Friday, May 25, 2012
"The Wildest Excitement Has Prevailed"
He itemized a list of "acts" that he saw as "directly contrary to the spirit of the law authorizing enlistments" and General Order 42 issued May 14, 1864.
"1. Before a negro could enlist without his master's consent, one presented himself to the deputy provost marshal at Columbia [Kentucky] for enlistment. The law was explained to the boy and he started home. The citizens were not satisfied with this, but followed him to woods and severely whipped him. I immediately ordered an investigation. The parties could not be found! and it was declared by disinterested parties to be only justice to the negro, since he had "sassed" his owner.
2. Fifteen negroes from Green and Taylor counties applied to my headquarters for the purpose of enlisting; they had not the consent of their owners, and under their existing orders I could not receive them. I explained the law to them; gave them to understand that I would protect and enlist them as soon as they obtained the proper consent. They left my headquarters, were captured in Lebanon by four young men, assisted by a crowd of men and boys, and were severely whipped. I immediately arrested the parties, although I was threatened with a mob if i did it. The case was promptly reported, and the young men, after a time, released until further orders.
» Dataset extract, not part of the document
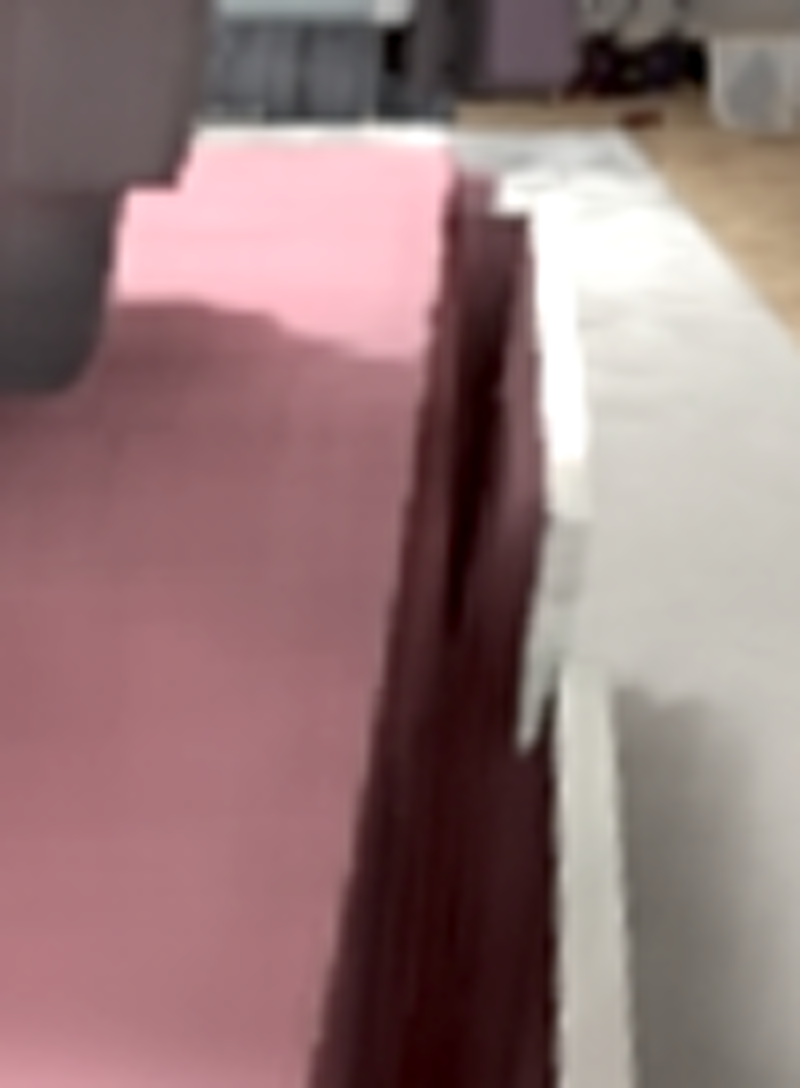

3. In the county of Green, serious threats were made against the deputy provost marshal, and men announced that the enlistment should cease.
4. In Taylor county, negroes were whipped, thrown in jail, and in other ways deterred from enlisting.
5. In LaRue county, a special agent was captured and nearly killed by guerrilla citizens.
6. In Hardin, the deputy provost marshal has not been able to enlist or send negroes to these headquarters because of the information of citizens.
7. In Spencer county the deputy provost marshal was beaten and run out of his county. Excitement in Casey county caused the citizens of Casey to tear down posters sent out by the deputy provost marshal.
In truth, in almost every county in the district the wildest excitement has prevailed; only fears have prevented an outbreak. I have acted as carefully as possible, and at the same time have attempted to prevent all outbreaks. In recruiting negroes I have acted in precise accordance with the law and orders, but an intense feeling has ever existed against the law."